If you’re thinking of suggesting some yourself, I would caution you that a number of ideas have already been rejected for various reasons. A list of these rejected proposals has been leaked to me and I present it below, along with the primary reason for the rejection. This provides an opportunity to look these over, avoid some of the pitfalls, and then get your much better ideas in by Friday.

Too unrealistic or impractical:

One-on-One Sales – Increasing CD sales by meeting every potential customer face-to-face and guilting them into buying your album

It’s All in Your Perspective — Getting rich through streaming by redefining “rich.”

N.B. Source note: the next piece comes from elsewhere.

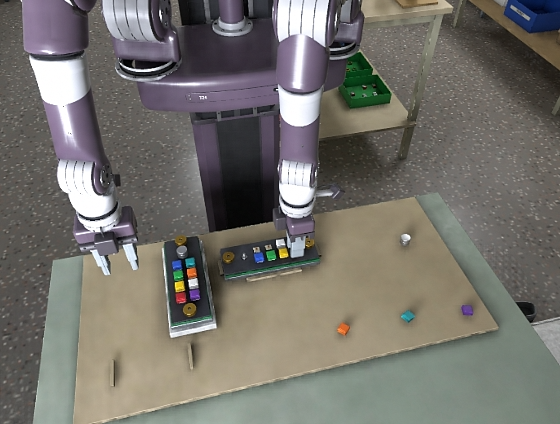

“No it’s a dachsund!” – Attracting a younger audience to bluegrass festivals by making and distributing hundreds of balloon animals

Healthy and Fresh Road Food – Solving the problem of the unhealthy road diet by traveling with your own rolling greenhouse

Fresh Meat to Generic Pharmaceuticals – Expanding the offerings at bluegrass merchandise tables during a time of slow CD sales

Too Boring:

I Heart the Status Quo! — How to keep everything exactly the same in the bluegrass industry

Forming Subcommittees (for IBMA board members or members of other industry organizations) — How to delay substantive action on virtually anything by farming out issues to new committees

Mindfulness in Performance — How to start every show with 10 minutes of meditation on stage and still hold your audience, or not care if you don’t

Banner Year — How to select materials and sew a merchandise table banner that’s really nice

Social Media Tips — using random pictures of inanimate objects to beat the Facebook algorithms

Too Personal:

“We REALLY need a mandolin player” — Filling out a family band quickly through adoption or fertility drugs

“Then I made little rocks out of big rocks . . .” — Incorporating testimonials about your prison time into regular stage banter

“I don’t want to be friends but please don’t leave the band” — how couples within the band can split up and still keep playing together

The converse: “Let’s stay together but let’s not play in a band together” — Keeping a relationship alive by breaking up a band

Too depressing, COVID-19 edition:

Social Media Tips For What’s Left of 2020: how to block, unfollow, or unfriend virtually everybody

“You can have the whole couch” — Holding a viable house concert with fewer than 15 attendees

Sell Eggs or Turn to Organized Crime — Great Depression era tips to supplementing music income during the pandemic

And finally, in the same category, I’m surprised this one was rejected as it has a simple beauty:

Help!!!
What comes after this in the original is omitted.